Jonathan Handel at Digital Media Law has a blow-by-blow account of the recent controversial National Board meeting.
That Membership First engaged in “dilatory motions and tactics,” which are prohibited by Robert’s Rules of Order that SAG uses, is likely incontrovertible (on the assumption, of course, that the ten sources cited by Handel are even remotely accurately recalling the events).
Equally likely incontrovertible is that the chair of the meeting, Alan Rosenberg, abused the position of chair by not ruling those engaged in dilatory tactics “out of order.”
It appears that Rosenberg would consult with SAG lawyers present about the rules that applied but that he ignored their advice and engaged in verbal abuse of the lawyers. This begs the question: why did the lawyers put up with this abuse?
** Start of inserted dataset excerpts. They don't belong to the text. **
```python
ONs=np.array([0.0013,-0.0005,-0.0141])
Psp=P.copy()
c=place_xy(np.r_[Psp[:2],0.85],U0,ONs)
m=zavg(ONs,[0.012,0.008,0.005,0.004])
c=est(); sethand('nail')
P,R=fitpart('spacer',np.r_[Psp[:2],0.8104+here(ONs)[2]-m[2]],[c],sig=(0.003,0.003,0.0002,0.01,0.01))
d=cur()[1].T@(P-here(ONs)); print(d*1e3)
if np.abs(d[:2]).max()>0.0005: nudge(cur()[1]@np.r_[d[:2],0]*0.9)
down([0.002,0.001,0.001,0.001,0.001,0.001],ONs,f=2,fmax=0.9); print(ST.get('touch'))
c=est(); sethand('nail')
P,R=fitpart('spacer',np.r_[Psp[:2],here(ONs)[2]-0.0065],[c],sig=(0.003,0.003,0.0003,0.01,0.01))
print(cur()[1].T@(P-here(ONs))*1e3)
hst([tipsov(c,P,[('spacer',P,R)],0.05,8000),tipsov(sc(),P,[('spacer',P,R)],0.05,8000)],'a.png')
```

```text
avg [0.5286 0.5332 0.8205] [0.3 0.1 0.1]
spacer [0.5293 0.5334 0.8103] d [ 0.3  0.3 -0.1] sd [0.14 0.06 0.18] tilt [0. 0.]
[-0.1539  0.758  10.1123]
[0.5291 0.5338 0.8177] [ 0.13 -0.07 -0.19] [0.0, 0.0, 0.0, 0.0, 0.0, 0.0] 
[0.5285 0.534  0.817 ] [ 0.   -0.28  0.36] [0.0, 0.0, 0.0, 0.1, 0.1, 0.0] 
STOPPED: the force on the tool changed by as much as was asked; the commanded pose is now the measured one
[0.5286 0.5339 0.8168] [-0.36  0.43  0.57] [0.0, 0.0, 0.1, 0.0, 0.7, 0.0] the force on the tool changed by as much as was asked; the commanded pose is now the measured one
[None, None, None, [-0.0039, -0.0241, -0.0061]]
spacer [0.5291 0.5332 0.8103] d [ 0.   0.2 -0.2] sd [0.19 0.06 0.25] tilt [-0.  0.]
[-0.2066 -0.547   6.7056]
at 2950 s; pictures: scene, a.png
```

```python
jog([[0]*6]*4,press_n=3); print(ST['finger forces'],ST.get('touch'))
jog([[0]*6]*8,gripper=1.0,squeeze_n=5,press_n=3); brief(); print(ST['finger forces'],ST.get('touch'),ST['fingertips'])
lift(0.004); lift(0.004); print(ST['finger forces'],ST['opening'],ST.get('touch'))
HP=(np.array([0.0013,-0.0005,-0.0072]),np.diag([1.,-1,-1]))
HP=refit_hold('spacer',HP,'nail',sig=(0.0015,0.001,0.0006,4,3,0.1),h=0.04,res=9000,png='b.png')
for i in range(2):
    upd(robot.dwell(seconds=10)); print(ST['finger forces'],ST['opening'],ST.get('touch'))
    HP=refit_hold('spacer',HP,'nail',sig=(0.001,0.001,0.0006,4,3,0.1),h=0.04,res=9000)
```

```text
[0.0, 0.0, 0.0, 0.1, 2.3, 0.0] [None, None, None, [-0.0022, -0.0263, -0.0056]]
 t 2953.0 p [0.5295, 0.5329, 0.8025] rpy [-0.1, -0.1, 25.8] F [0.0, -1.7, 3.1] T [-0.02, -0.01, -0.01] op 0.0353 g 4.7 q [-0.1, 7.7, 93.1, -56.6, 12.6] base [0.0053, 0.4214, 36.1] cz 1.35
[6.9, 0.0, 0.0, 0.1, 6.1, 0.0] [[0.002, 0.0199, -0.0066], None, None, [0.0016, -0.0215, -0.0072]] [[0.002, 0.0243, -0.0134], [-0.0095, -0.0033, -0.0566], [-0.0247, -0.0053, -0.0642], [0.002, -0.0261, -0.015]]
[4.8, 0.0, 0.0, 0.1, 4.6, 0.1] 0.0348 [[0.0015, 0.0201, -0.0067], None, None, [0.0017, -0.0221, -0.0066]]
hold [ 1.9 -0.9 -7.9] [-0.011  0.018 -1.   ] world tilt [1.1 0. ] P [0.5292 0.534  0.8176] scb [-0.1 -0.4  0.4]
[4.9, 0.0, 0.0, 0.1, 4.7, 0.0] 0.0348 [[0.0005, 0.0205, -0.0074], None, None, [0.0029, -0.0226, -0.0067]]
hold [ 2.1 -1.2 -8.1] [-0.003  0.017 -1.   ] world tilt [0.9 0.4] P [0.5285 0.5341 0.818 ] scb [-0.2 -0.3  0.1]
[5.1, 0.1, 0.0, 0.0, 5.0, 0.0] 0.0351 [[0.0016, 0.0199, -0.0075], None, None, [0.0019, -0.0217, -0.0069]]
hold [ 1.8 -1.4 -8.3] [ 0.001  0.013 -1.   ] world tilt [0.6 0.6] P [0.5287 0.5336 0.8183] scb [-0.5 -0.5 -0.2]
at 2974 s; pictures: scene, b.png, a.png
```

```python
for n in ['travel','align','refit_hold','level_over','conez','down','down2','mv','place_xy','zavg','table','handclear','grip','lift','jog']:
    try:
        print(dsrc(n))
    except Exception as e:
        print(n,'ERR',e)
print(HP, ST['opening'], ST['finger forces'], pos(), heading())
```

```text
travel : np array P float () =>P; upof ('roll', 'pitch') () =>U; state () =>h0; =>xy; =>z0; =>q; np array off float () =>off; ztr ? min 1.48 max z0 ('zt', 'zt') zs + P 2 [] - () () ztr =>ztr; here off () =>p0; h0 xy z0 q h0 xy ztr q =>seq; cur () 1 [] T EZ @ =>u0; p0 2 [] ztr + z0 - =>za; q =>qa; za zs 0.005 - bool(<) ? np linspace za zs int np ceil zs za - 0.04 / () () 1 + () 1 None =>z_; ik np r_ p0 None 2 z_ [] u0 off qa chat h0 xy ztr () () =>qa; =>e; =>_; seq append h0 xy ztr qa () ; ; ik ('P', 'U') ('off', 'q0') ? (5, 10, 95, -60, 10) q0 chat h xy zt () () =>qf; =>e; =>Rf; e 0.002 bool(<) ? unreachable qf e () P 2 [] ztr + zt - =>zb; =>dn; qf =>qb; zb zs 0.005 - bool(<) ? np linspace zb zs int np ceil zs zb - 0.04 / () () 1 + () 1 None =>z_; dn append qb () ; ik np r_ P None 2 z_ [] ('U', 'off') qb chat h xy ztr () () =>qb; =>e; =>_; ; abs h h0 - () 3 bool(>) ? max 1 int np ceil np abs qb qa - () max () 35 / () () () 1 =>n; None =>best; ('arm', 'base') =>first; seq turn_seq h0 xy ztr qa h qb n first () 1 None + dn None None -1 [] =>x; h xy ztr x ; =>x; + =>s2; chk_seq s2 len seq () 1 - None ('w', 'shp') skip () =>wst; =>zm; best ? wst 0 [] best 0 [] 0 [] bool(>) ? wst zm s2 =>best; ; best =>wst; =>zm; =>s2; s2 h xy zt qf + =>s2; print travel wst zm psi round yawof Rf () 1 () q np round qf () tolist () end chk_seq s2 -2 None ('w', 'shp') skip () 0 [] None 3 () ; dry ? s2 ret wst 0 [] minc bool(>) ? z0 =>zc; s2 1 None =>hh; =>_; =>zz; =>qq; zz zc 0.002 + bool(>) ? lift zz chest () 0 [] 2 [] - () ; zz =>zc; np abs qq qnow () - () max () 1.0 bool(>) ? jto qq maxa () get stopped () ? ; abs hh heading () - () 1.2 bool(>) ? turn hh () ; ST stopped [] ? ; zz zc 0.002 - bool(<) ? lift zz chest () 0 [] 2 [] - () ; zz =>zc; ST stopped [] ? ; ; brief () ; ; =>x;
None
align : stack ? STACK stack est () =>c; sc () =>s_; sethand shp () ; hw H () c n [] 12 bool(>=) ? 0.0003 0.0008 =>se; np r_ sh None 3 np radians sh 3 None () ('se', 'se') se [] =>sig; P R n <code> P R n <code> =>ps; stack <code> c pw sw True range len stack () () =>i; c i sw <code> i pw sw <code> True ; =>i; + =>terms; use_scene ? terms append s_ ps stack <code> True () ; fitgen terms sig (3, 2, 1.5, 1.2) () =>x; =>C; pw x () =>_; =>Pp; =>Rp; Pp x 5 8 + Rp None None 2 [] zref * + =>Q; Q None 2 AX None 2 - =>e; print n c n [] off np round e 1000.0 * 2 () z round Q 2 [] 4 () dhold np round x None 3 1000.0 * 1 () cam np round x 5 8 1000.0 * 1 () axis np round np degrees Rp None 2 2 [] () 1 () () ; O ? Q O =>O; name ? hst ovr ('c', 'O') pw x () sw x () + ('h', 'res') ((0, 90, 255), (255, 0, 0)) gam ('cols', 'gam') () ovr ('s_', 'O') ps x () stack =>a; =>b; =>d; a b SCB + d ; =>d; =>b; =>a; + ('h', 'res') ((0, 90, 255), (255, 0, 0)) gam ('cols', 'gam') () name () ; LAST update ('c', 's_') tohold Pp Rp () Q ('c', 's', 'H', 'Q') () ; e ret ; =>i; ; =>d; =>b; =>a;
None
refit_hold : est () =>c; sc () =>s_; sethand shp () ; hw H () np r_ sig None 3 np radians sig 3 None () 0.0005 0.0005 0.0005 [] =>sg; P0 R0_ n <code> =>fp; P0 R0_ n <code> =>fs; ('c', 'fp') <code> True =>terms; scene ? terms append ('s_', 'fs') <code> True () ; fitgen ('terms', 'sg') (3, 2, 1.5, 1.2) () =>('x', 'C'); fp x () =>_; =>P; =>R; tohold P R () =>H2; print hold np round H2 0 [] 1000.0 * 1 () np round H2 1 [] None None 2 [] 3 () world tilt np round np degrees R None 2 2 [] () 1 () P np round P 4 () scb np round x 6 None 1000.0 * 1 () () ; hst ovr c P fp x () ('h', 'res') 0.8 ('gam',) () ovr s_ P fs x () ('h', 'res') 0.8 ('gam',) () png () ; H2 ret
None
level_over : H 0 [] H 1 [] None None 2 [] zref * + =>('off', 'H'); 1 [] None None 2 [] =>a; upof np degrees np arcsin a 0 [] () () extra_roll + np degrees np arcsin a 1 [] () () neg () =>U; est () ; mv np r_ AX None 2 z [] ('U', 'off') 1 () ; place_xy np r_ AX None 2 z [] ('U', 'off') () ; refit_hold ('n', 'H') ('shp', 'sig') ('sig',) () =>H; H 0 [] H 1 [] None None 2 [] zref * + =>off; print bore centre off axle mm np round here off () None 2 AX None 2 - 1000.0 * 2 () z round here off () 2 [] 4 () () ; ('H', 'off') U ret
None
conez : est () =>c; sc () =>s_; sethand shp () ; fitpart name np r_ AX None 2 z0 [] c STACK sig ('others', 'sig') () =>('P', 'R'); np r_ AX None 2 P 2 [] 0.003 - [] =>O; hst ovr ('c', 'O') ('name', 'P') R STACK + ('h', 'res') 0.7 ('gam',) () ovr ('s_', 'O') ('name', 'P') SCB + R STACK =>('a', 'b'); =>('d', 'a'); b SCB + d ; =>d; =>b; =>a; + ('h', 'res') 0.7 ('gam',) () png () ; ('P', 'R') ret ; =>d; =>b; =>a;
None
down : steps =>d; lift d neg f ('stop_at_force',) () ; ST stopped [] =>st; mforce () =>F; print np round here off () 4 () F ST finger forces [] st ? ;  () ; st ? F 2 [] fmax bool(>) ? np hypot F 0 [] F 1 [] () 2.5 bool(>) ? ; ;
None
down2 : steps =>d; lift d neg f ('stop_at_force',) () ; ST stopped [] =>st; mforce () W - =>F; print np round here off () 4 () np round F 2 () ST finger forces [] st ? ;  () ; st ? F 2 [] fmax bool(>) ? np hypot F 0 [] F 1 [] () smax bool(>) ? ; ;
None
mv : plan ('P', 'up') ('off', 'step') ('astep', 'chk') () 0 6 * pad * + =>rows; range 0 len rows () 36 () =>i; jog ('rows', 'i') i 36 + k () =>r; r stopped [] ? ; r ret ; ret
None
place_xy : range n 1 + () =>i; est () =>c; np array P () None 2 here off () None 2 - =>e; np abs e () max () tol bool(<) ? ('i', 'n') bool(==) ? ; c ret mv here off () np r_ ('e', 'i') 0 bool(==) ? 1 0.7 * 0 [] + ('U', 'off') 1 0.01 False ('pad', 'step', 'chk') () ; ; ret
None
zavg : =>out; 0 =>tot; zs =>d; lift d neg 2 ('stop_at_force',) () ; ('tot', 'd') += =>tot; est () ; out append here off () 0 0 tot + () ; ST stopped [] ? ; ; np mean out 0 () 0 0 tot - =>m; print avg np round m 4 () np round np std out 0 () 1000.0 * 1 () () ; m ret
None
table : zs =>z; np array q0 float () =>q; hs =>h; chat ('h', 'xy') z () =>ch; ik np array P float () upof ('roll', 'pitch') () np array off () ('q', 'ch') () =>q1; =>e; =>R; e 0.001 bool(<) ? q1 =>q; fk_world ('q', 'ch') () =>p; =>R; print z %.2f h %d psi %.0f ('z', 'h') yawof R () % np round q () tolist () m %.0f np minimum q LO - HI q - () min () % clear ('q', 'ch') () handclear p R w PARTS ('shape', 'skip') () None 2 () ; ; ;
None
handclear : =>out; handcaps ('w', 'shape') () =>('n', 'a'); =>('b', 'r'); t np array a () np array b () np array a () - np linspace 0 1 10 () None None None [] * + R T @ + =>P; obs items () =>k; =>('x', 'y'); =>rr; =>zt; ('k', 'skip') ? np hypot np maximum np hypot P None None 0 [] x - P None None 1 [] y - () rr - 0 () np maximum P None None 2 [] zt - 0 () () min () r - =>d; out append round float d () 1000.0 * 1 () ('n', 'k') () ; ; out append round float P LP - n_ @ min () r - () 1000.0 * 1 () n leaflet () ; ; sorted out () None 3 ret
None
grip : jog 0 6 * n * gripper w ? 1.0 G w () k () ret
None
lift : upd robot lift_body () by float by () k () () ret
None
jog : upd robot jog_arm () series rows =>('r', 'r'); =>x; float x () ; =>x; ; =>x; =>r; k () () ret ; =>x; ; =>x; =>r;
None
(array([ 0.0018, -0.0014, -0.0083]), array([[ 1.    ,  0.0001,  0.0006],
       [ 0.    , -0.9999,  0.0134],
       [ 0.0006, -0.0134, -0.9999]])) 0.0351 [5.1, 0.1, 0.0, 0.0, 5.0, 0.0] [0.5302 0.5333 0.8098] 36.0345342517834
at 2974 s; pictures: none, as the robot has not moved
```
If they had left the meeting it is very possible the meeting would have had to be have been ended.
Of course, I have also suggested in a prior post that the new majority on the board probably could have profitably adjourned the meeting and turned to the use of the written assent process much earlier than the 28th hour.
(SAG’s constitution provides, as do all corporations, for decision making by boards by writing in lieu of a meeting. Ordinarily where one has a typically sized board, perhaps five or seven or eleven members, this requires unanimous written consent. However California state law allows a mutual benefit corporation like SAG to amend this provision as it sees fit. Since SAG has a 71 member board the “Written Assent” provision requires only a majority. The basic purpose is to prevent the abuse of power that one saw at the recent Board meeting.)